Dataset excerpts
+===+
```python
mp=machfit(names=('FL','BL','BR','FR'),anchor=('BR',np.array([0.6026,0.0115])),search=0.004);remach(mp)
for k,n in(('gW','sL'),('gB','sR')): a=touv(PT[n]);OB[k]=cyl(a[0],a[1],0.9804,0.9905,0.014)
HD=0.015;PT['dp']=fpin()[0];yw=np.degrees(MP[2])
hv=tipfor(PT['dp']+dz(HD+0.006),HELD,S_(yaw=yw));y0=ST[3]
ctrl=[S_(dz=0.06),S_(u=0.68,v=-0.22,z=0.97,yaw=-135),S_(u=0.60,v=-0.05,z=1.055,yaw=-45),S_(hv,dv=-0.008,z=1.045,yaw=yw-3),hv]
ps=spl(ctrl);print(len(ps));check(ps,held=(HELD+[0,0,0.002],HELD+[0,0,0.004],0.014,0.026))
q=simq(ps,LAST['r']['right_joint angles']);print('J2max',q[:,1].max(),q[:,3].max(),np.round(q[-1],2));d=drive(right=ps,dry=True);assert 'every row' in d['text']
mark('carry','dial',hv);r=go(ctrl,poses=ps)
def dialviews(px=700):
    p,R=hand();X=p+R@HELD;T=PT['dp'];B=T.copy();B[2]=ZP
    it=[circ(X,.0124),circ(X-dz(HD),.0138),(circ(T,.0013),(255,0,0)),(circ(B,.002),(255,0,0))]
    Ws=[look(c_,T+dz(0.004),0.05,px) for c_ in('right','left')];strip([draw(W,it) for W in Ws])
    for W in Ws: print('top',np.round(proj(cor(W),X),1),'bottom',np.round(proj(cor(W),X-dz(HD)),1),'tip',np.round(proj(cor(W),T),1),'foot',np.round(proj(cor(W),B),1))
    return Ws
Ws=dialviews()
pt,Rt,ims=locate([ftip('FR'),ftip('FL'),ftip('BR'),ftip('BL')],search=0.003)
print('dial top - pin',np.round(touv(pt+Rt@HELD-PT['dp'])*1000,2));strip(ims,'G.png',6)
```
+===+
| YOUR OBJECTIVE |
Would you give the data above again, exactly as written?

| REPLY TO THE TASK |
```python
mp=machfit(names=('FL','BL','BR','FR'),anchor=('BR',np.array([0.6026,0.0115])),search=0.004);remach(mp)
for k,n in(('gW','sL'),('gB','sR')): a=touv(PT[n]);OB[k]=cyl(a[0],a[1],0.9804,0.9905,0.014)
HD=0.015;PT['dp']=fpin()[0];yw=np.degrees(MP[2])
hv=tipfor(PT['dp']+dz(HD+0.006),HELD,S_(yaw=yw));y0=ST[3]
ctrl=[S_(dz=0.06),S_(u=0.68,v=-0.22,z=0.97,yaw=-135),S_(u=0.60,v=-0.05,z=1.055,yaw=-45),S_(hv,dv=-0.008,z=1.045,yaw=yw-3),hv]
ps=spl(ctrl);print(len(ps));check(ps,held=(HELD+[0,0,0.002],HELD+[0,0,0.004],0.014,0.026))
q=simq(ps,LAST['r']['right_joint angles']);print('J2max',q[:,1].max(),q[:,3].max(),np.round(q[-1],2));d=drive(right=ps,dry=True);assert 'every row' in d['text']
mark('carry','dial',hv);r=go(ctrl,poses=ps)
def dialviews(px=700):
    p,R=hand();X=p+R@HELD;T=PT['dp'];B=T.copy();B[2]=ZP
    it=[circ(X,.0124),circ(X-dz(HD),.0138),(circ(T,.0013),(255,0,0)),(circ(B,.002),(255,0,0))]
    Ws=[look(c_,T+dz(0.004),0.05,px) for c_ in('right','left')];strip([draw(W,it) for W in Ws])
    for W in Ws: print('top',np.round(proj(cor(W),X),1),'bottom',np.round(proj(cor(W),X-dz(HD)),1),'tip',np.round(proj(cor(W),T),1),'foot',np.round(proj(cor(W),B),1))
    return Ws
Ws=dialviews()
pt,Rt,ims=locate([ftip('FR'),ftip('FL'),ftip('BR'),ftip('BL')],search=0.003)
print('dial top - pin',np.round(touv(pt+Rt@HELD-PT['dp'])*1000,2));strip(ims,'G.png',6)
```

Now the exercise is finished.